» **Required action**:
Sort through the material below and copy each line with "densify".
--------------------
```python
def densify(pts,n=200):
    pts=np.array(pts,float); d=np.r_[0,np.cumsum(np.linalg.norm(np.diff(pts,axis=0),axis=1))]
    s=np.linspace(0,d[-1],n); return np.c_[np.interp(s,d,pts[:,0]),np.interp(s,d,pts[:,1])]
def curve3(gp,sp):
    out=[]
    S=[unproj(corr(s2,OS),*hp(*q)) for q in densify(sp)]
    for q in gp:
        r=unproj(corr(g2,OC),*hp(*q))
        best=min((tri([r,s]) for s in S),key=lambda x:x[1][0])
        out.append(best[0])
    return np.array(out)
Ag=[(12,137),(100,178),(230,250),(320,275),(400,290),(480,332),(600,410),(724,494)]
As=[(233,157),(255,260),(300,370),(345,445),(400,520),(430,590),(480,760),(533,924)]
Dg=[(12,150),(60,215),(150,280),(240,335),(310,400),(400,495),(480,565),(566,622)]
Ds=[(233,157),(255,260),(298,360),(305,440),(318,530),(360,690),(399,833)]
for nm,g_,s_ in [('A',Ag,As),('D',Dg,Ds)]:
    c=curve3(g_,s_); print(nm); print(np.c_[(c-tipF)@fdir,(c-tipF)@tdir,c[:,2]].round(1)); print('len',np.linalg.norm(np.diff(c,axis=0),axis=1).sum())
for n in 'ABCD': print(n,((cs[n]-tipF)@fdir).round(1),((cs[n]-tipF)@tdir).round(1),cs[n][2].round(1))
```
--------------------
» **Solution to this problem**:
def densify(pts,n=200):
    S=[unproj(corr(s2,OS),*hp(*q)) for q in densify(sp)]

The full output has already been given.